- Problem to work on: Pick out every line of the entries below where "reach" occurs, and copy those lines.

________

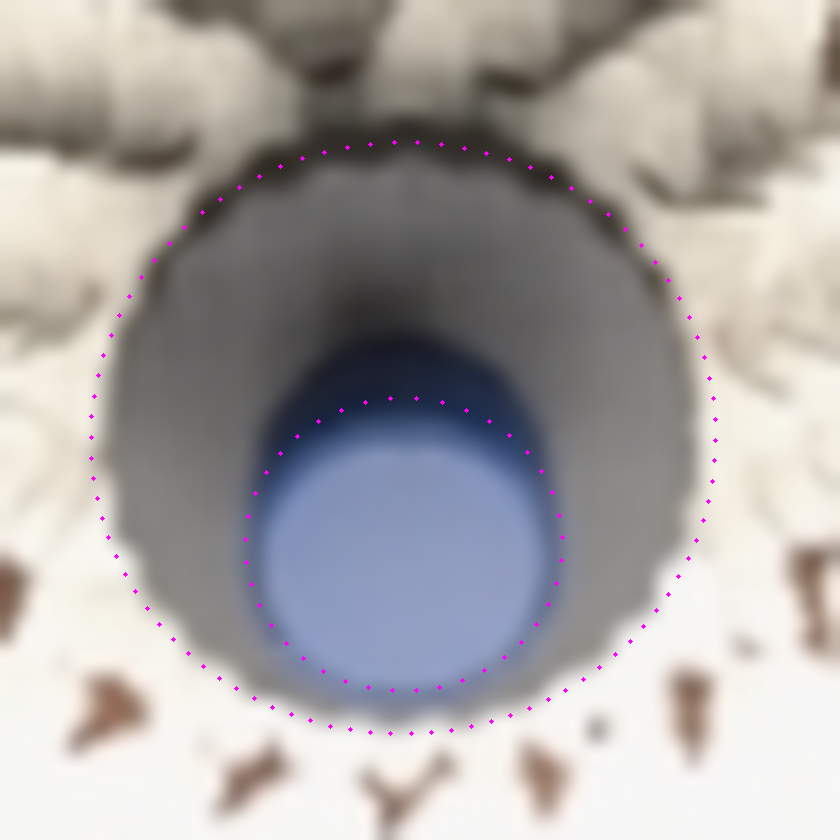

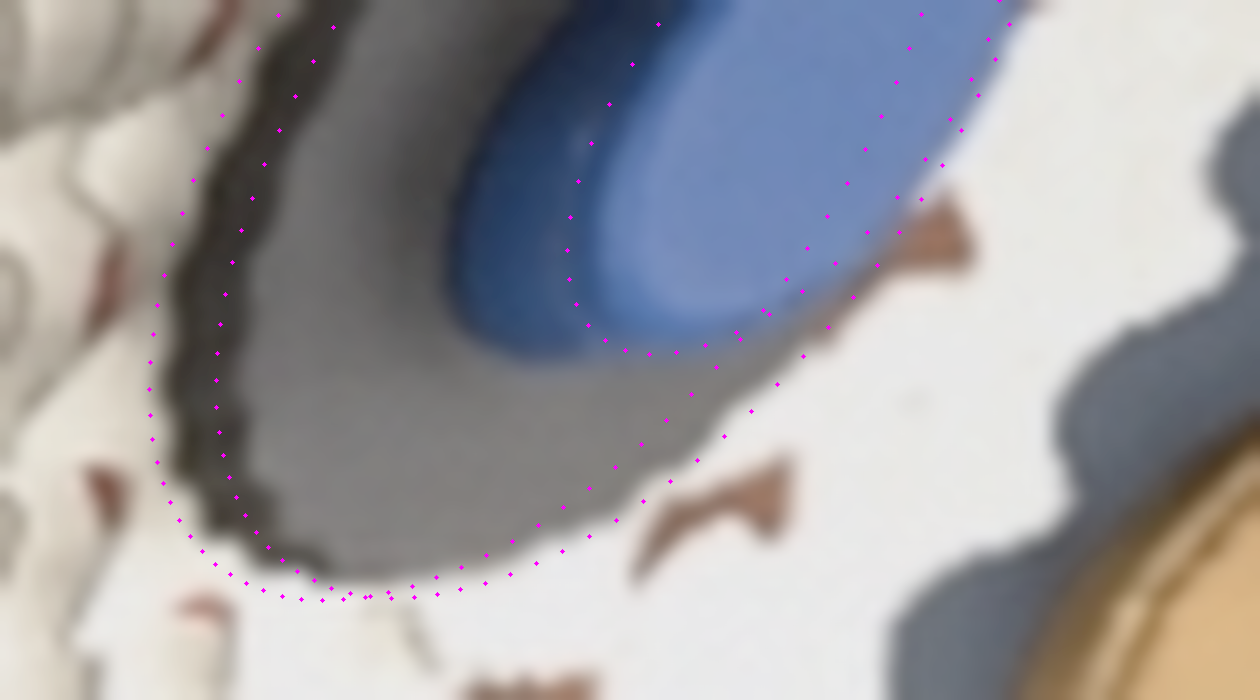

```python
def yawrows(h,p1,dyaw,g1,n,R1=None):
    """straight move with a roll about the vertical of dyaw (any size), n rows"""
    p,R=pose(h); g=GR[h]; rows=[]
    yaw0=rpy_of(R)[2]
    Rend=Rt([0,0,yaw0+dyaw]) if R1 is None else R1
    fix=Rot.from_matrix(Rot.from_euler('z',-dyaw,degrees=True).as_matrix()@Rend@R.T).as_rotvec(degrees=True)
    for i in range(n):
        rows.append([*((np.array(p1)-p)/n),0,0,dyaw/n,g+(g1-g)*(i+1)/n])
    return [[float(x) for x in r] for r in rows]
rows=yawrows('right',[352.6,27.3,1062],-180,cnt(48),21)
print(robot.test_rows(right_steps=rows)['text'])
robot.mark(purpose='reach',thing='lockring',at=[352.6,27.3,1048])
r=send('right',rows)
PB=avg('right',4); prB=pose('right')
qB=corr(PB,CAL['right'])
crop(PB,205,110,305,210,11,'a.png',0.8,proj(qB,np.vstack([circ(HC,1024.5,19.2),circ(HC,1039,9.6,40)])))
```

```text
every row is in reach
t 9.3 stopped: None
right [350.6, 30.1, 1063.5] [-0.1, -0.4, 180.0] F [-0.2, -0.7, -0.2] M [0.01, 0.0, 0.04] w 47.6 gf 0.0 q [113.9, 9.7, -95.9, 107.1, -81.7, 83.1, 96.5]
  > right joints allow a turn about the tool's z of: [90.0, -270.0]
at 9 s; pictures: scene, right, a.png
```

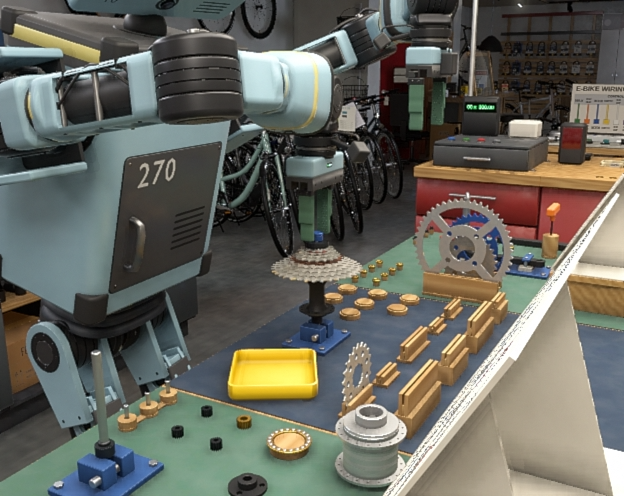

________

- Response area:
robot.mark(purpose='reach',thing='lockring',at=[352.6,27.3,1048])
every row is in reach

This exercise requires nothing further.